Ce sont elles qu’il faut uniquement consulter pour constituer la théorie positive des sociétés humaines et la science des rapports vrais qui doivent enchaîner l’action de chacun à la marche de l’ensemble. En d’autres termes, et pour emprunter le langage de l’école, la sociologie est dans une dépendance étroite de la biologie. Voici l’axiome dans lequel M. Herbert Spencer résume sur ce point les idées et les vues parfaitement concordantes des représentans de la doctrine : « Toutes les actions sociales étant déterminées par les actions des individus, et toutes les actions des individus étant réglées par les lois générales de la vie, l’interprétation rationnelle des actions sociales suppose la connaissance des lois de la vie[1]. » Qu’on ne vienne donc plus parler de l’absolu du concept moral, d’un devoir imprescriptible et d’un droit éternel. Comme il n’y a pas un règne humain distinct du règne animal, il n’y a pas un monde moral distinct de la nature. Le premier progrès à faire dans la science nouvelle, c’est de bien comprendre l’unité des lois qui règlent la vie à tous les degrés où elle se manifeste. Or la première de ces lois, c’est la relativité universelle, la transformation incessante, l’évolution, seul principe éternel dans le changement sans fin des formes et des êtres, des conditions dont dépendent les formes, et des milieux dont dépendent les êtres.

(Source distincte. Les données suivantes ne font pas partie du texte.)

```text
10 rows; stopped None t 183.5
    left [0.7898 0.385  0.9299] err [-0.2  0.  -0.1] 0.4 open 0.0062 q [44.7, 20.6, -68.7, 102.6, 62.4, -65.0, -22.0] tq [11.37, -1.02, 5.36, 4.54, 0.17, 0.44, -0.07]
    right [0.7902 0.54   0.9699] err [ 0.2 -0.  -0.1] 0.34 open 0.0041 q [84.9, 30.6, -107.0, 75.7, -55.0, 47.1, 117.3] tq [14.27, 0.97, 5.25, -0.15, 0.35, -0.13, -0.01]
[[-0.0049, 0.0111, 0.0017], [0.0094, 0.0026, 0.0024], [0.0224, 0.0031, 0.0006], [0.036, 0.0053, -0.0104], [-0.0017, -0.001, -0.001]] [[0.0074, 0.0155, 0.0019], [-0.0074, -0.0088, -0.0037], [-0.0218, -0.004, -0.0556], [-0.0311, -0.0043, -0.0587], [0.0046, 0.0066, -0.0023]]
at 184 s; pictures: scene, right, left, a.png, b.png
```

« La formation des sociétés étant déterminée par les attributs des individus, et ces attributs n’étant pas des constantes, » rien ne doit être plus variable que les règles qui déterminent les rapports des différens membres de la communauté soit entre eux, soit avec la communauté elle-même. Ainsi s’évanouit la chimère spiritualiste de l’homme universel, identique, constant a lui-même sous des variations superficielles, ayant dès les premiers âges sinon la même conscience en acte et développée, du moins la même conscience implicite et virtuelle, les mêmes facultés à des degrés différens, la même nature intellectuelle et morale, enveloppée comme dans un germe qui porte déjà toute l’histoire future de l’humanité. Rien de plus faux qu’une pareille conception. L’homme est devenu ce qu’il est, mais cela aurait pu ne pas être; un fait insignifiant en apparence changé dans sa laborieuse histoire, elle aurait pu changer du tout au tout; l’homme pouvait rester enchaîné à jamais dans les liens de l’animalité muette; une autre espèce aurait

  1. Introduction à la science sociale.